- Other name: Saw Lah Pwe
- Nicknames: "Bo Moustache", "Mr. Moustache"
- Born: 18 July 1962 Bago, Myanmar
- Died: 13 March 2016 (aged 53) Bago, Myanmar
- Allegiance: DKBA-5 (2011–2016) DKBA (1994–2011) KNLA (1976–1994)
- Service years: 1976–2016
- Rank: Commander-in-chief
- Conflicts: Internal conflict in Myanmar Karen conflict;

= Bo Nat Khann Mway =

Karen rebel commander in Myanmar (1962–2016)

Bo Nat Khann Mway (18 July 1962 – 13 March 2016), born Saw Lah Pwe and also known by his nicknames "Bo Moustache" and "Mr. Moustache", was a Karen military officer and commander-in-chief of DKBA-5, an insurgent group in Kayin State, Myanmar (Burma).

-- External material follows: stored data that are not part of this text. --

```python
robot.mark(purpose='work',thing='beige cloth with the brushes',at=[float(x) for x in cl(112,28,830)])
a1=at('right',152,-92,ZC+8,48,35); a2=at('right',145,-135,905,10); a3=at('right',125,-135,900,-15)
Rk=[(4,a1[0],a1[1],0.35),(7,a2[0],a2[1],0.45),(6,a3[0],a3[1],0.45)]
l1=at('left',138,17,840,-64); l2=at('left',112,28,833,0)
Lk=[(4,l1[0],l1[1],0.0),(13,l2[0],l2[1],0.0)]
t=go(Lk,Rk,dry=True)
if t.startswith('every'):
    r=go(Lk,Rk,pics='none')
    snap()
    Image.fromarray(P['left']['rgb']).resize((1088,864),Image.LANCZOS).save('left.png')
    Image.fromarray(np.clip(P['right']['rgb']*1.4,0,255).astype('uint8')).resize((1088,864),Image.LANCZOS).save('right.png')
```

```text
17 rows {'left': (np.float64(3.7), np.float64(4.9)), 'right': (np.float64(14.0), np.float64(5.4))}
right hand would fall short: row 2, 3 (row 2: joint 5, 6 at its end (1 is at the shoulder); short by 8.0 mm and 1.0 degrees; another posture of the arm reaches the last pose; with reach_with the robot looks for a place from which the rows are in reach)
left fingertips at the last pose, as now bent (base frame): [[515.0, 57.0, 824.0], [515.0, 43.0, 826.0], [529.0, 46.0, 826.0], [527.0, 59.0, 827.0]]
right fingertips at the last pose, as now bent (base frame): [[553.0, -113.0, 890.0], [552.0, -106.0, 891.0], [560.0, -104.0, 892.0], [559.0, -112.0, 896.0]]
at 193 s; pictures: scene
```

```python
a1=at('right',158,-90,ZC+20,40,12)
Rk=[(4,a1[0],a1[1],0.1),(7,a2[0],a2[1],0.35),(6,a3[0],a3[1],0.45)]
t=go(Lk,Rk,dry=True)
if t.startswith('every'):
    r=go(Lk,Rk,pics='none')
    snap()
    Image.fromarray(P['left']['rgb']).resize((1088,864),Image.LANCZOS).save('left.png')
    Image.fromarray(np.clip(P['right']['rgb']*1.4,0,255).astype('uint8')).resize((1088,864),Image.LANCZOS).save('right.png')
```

Bo Nat Khann Mway joined the Democratic Karen Buddhist Army (DKBA) after its split from the Karen National Liberation Army (KNLA) in 1994. In 2011, five DKBA brigades under the command of Bo Nat Khann Mway split from the group after they rejected the government's plan to convert the DKBA into a border guard force subservient to the Tatmadaw. On 21 August 2010, two of the original five brigades under his command, comprising around 300 troops, integrated themselves into the newly formed border guard force.

Bo Nat Khann Mway died from throat cancer on 13 March 2016, at a hospital in his hometown of Bago (Pegu).